The foreign electoral district of Ukraine (закордонний виборчий округ України, ЗВО) is an electoral district which unites electoral precincts situated outside the territory of Ukraine and which comprises all polling stations located inside embassies and consulates of Ukraine and inside military bases abroad, where there are Ukrainian peacekeeping contingents (Kosovo and DR Congo). The responsibilities of district election commission for the Foreign electoral district are carried out by the Central Election Commission. In this district, only nationwide votings are held, i.e., presidential and parliamentary elections, as well as nationwide referendums. Local elections are not held there.

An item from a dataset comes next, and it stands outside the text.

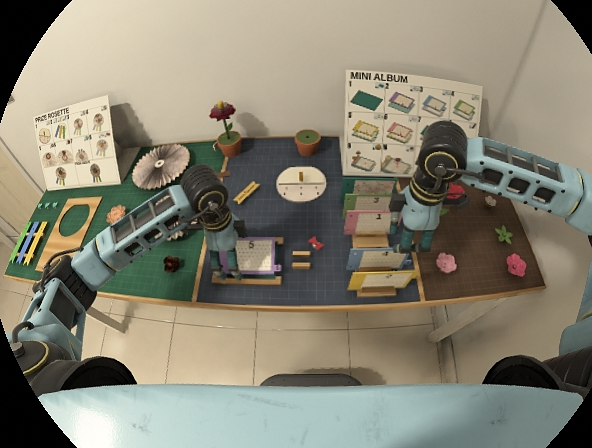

Polling station on ships under the flag of Ukraine, which are being deployed in the day of voting, and the polling station at Vernadsky Research Base in Antarctica, despite actually being outside the territory of Ukraine, are included into usual electoral districts on the territory of Ukraine. A polling station on a ship is included in the district where its port of registry is located, and the polling station at the polar station is included in the district #223 (Kyiv, Shevchenkivskyi District) where the headquarters of the National Antarctic Scientific Center of Ukraine are located.

Among diplomatic missions of Ukraine, there are not only embassies and consulates, but also missions to international organizations and honorary consulates, but there are no polling stations in them. Apart from embassies and consulates, there is a polling station at the Branch office of the Embassy of Ukraine in Argentina, which is located in the city of Santiago, Chile.

Any citizen of Ukraine without a criminal record can apply to be a member of precinct election commission in the Foreign electoral district, with exception to candidates and their representatives, governments officials, including staff of diplomatic missions.

In November 2011 the new version of the Law of Ukraine "On Elections of People's Deputies of Ukraine" was adopted, in which the Foreign electoral district was abolished, and all its polling stations abroad were evenly distributed among electoral districts in the city of Kyiv. However, in April 2012 Constitutional Court of Ukraine recognized this innovation unconstitutional on a basis that adding foreign polling stations to electoral districts in Kyiv impedes the full reflection of the will of voters who live in Kyiv, so later the Foreign electoral district was brought back to the law.

== Number of voters and their turnout ==
As of the day of voting in the first round of 2019 Ukrainian presidential election, there were 552,357 eligible voters (around 1.55% of all eligible voters) in the Foreign electoral district, of them 268 were on the military base in Goma, DR Congo, and 42 on military base in Novo Selo, Kosovo. As of the day of voting of 2019 Ukrainian parliamentary election, there were 102 polling stations in 72 countries of the World, including 5 in Germany, 4 in the United States, Poland and Italy, and 3 in Canada, Spain, Turkey and China. The Consulate-general of Ukraine in Milan is the only place in the Foreign electoral district where there are two polling stations.

The Foreign electoral district differs from usual electoral districts by its pretty low turnout (around 10-15% compared to over 50% on the territory of Ukraine, however voters in countries where there is well organized Ukrainian community show a bit higher turnout), because of enormous areas of voting precincts which make many voters unable to get to the polling station, and even if they do, they have to stand in very long queues to vote. Also, there is an opinion that only a small portion of Ukrainian citizens abroad are included in the lists of voters in Foreign electoral district, due to quite complicated procedure of applying for consular registration and due to many Ukrainians hiding the fact of their staying abroad from Ukrainian authorities. Also, to vote in the Foreign electoral district, a person has to visit an embassy or consulate twice: once to register and once to vote.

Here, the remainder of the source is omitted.